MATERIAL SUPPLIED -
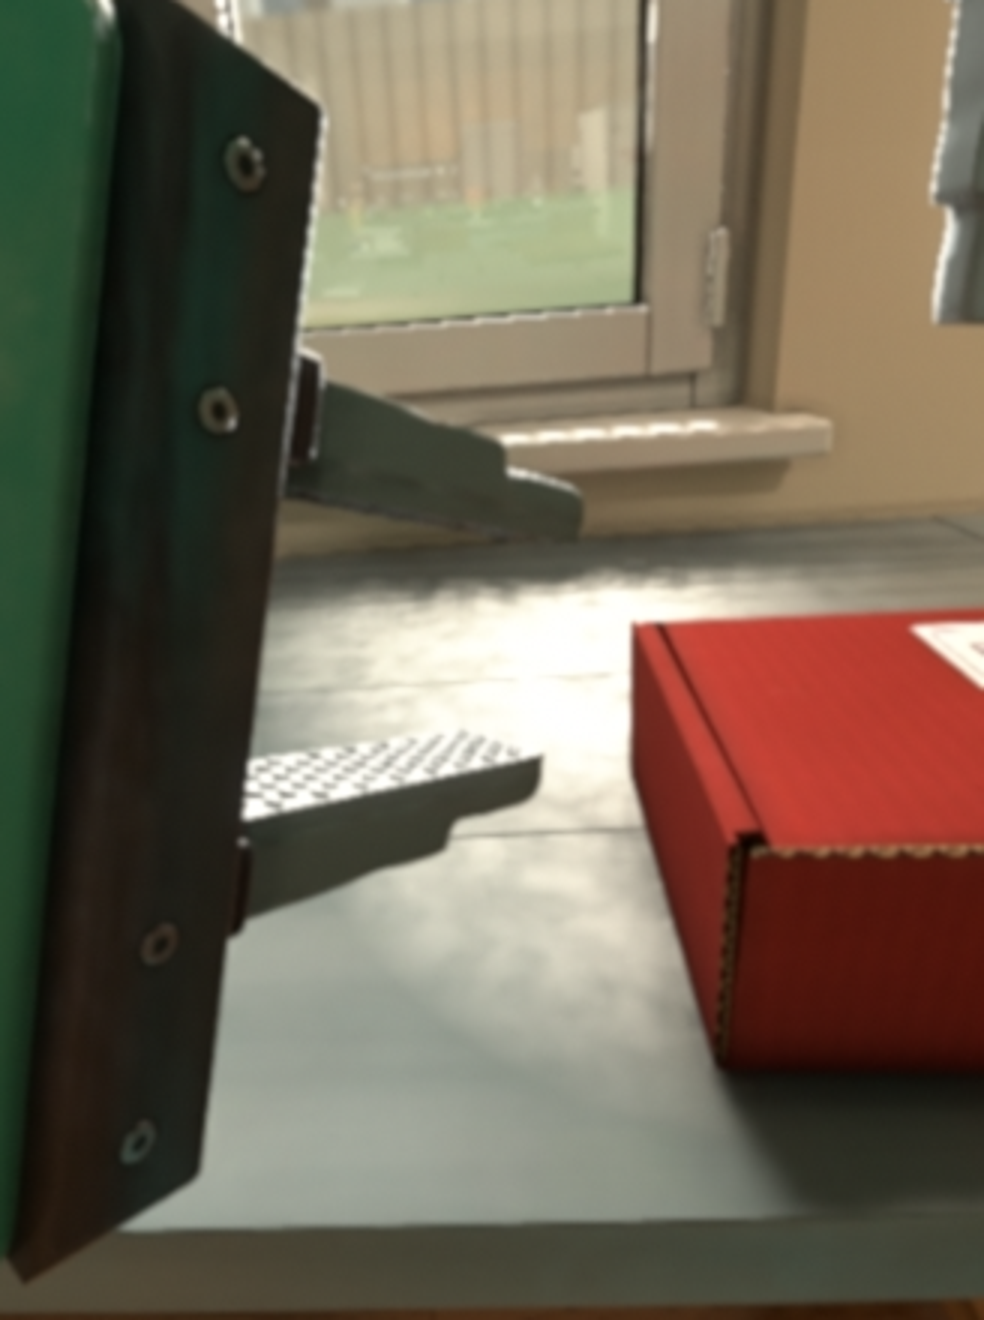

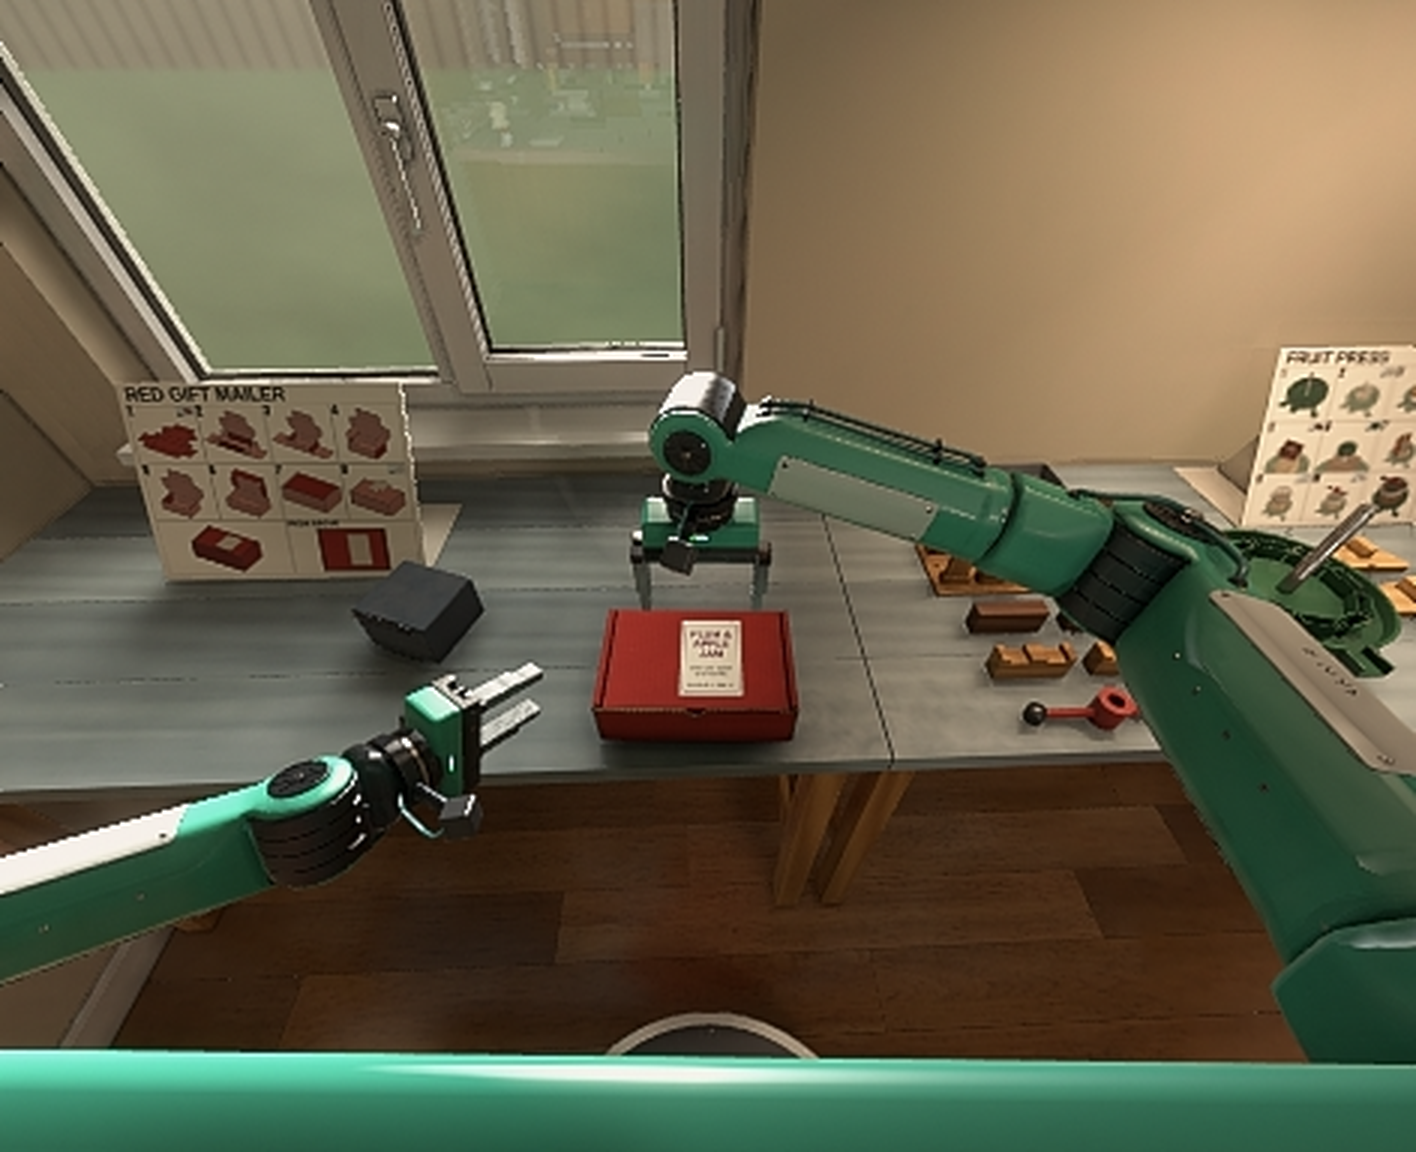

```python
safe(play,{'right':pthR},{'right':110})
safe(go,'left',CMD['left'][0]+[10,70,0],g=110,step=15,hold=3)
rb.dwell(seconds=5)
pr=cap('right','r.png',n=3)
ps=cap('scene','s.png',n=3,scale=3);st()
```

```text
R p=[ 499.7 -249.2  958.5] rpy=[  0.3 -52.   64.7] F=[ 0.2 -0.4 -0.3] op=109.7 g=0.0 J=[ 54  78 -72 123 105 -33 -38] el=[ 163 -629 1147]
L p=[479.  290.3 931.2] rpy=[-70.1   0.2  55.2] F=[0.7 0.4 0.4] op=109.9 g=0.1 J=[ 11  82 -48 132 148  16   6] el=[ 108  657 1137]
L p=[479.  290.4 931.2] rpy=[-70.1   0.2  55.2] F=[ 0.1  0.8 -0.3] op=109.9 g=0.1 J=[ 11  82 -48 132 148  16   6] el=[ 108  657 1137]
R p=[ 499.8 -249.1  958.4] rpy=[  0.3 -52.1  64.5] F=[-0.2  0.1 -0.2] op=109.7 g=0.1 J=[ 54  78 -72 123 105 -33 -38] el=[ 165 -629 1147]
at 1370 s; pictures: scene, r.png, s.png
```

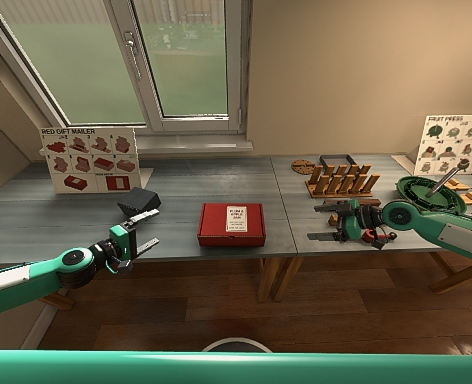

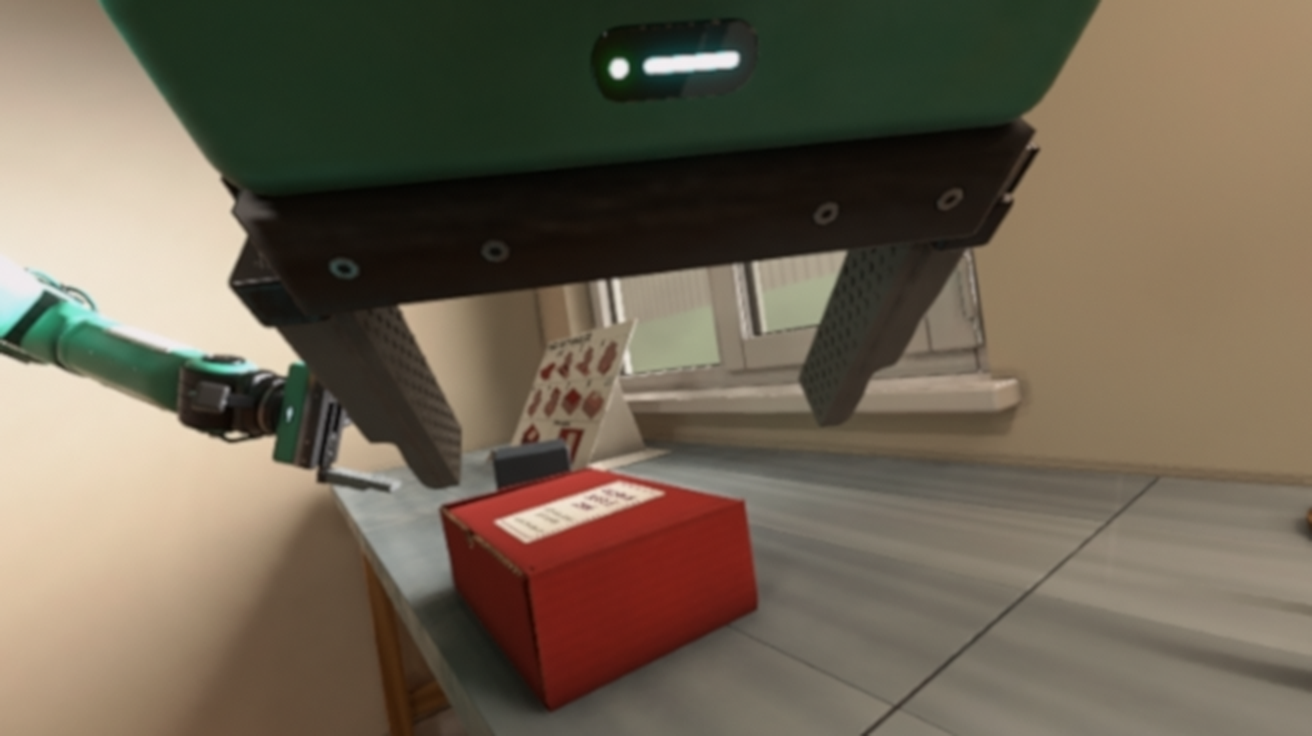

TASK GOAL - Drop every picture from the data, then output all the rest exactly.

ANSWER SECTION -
```python
safe(play,{'right':pthR},{'right':110})
safe(go,'left',CMD['left'][0]+[10,70,0],g=110,step=15,hold=3)
rb.dwell(seconds=5)
pr=cap('right','r.png',n=3)
ps=cap('scene','s.png',n=3,scale=3);st()
```

```text
R p=[ 499.7 -249.2  958.5] rpy=[  0.3 -52.   64.7] F=[ 0.2 -0.4 -0.3] op=109.7 g=0.0 J=[ 54  78 -72 123 105 -33 -38] el=[ 163 -629 1147]
L p=[479.  290.3 931.2] rpy=[-70.1   0.2  55.2] F=[0.7 0.4 0.4] op=109.9 g=0.1 J=[ 11  82 -48 132 148  16   6] el=[ 108  657 1137]
L p=[479.  290.4 931.2] rpy=[-70.1   0.2  55.2] F=[ 0.1  0.8 -0.3] op=109.9 g=0.1 J=[ 11  82 -48 132 148  16   6] el=[ 108  657 1137]
R p=[ 499.8 -249.1  958.4] rpy=[  0.3 -52.1  64.5] F=[-0.2  0.1 -0.2] op=109.7 g=0.1 J=[ 54  78 -72 123 105 -33 -38] el=[ 165 -629 1147]
at 1370 s; pictures: scene, r.png, s.png
```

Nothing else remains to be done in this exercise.